Особо следует сказать о суфийской терпимости к инаковерующим, прежде всего, по отношению к христианам, караитам и иудеям. Здесь примером может служить едва ли не самый знаменитый из суфиев, чрезвычайно популярный в народной среде философ, проповедник и поэт Джалаледдин Руми6, с юности увлечённый различными течениями суфизма. Переломным моментом в его религиозном творчестве стала встреча с мистиком Шамс эд-дином Мухаммадом Тавризи (1244), посвятившим его в суфийские опыты по достижению молитвенного экстаза. Позднее Руми изложил их в огромной мистической поэме Маснавийи манави (Поэма о сокровенном смысле), а также в чувственных пьесах.

В Маснави, впоследствии названной «Кораном на персидском языке», он пытался раскрыть тайный, сокровенно-символический смысл сур Корана, выразить который не в состоянии человеческий язык, его можно начертать лишь мелодией песни или рисунком бессловесного, вдохновенного танца. Именно в танце он выражал «порывы религиозной набожности и любовной эмоциональности» (Хитцель, 2006. С. 356—357). Его главная поэма уже более семи веков привлекает восторженное внимание не только суфиев и не только мусульман. Она переведена на ряд языков Азии и Африки, а не столь давно эта подлинная энциклопедия суфизма, вершина мистической поэзии Востока была издана в Лондоне в 8 томах с параллельным английским переводом.

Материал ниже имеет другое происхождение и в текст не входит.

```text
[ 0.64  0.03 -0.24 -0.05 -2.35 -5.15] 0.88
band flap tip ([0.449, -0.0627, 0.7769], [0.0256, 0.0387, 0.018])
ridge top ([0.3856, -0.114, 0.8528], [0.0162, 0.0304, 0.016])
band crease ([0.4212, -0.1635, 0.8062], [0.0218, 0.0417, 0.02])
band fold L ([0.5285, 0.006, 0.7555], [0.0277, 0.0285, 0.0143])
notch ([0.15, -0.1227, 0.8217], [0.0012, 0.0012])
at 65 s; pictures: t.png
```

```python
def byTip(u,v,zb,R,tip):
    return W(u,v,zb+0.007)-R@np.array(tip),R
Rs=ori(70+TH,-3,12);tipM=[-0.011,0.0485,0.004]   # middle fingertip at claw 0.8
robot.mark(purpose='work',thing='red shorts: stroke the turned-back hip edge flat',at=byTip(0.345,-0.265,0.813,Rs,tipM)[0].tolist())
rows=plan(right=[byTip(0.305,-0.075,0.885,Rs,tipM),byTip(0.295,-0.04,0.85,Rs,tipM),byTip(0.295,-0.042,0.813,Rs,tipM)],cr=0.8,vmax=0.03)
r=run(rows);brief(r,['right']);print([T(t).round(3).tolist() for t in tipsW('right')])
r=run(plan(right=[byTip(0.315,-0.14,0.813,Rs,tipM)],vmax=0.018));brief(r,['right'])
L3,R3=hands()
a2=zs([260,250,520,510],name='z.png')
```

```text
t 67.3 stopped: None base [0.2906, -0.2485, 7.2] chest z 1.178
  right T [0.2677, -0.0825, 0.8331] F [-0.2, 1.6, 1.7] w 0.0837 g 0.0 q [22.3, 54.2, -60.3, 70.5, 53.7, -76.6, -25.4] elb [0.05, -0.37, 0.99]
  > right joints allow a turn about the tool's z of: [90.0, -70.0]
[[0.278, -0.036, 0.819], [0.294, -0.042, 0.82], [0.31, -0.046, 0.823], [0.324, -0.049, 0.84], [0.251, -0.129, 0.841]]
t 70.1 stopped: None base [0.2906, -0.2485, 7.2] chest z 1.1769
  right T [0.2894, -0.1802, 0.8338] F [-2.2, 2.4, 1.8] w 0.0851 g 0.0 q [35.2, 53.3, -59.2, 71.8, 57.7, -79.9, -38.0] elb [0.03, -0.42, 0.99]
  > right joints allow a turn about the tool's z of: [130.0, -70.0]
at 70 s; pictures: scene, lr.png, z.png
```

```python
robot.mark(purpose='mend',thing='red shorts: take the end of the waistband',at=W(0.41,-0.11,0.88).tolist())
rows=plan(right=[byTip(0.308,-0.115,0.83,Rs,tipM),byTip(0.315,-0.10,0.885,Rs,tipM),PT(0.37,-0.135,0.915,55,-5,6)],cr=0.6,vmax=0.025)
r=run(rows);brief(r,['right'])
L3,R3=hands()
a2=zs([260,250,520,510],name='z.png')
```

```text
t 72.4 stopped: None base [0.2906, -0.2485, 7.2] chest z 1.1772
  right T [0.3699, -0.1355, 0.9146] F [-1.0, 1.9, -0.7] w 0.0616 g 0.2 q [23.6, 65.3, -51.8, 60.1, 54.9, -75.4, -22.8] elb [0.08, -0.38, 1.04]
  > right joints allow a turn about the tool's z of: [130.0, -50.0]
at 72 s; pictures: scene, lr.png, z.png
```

В своём учении Руми исходил из старой истины: никакой язык, даже самый богатый, не способен в точности передать мысль, не говоря уже о тонких волнениях души в состоянии молитвенного экстаза («Мысль изречённая есть ложь», — И.А. Бунин). Более подходящ здесь язык танца, жеста — лишь им человек может передать все краски мира, превратиться в луну, воду, в дождь. А также в любовь или в свёрнутый клубок боли — всё это было доступно Джалаладдину Руми и его ученикам. Может быть, и наиболее вдохновенным членам братств «танцующих» или «крутящихся» дервишей, исповедующих учение Руми. Из-за угрозы репрессий он был вынужден покинуть родину (Балх, Сев. Афганистан), найдя прибежище в малоазиатском городе Конье. Здесь, в Османской империи, Руми основал мистическое братство, которое существует и в наши дни. Его учение было пронизано любовью и вниманием к человеку, глубоким убеждением в том, что истинный храм — сердца искренне верующих в Единого и Единственного:

Я глубоко исследовал Крест и христиан. Его не было на Кресте.
Я побывал в индуистском храме и в древней пагоде, но и там не нашёл Его следов. Я дошёл до Герата и Кандагара. Я искал. Но не было Его ни вверху, ни внизу. Решившись, я поднялся на гору Каф, но и там я нашёл только птицу Анка.
Я отправился в Каабу. Его не было там.
Я спросил о Нём Ибн-Сину, но Он был выше философии Ибн-Сины.
Я заглянул в своё сердце. Там я узрел Его, только там, а больше нигде Его не было...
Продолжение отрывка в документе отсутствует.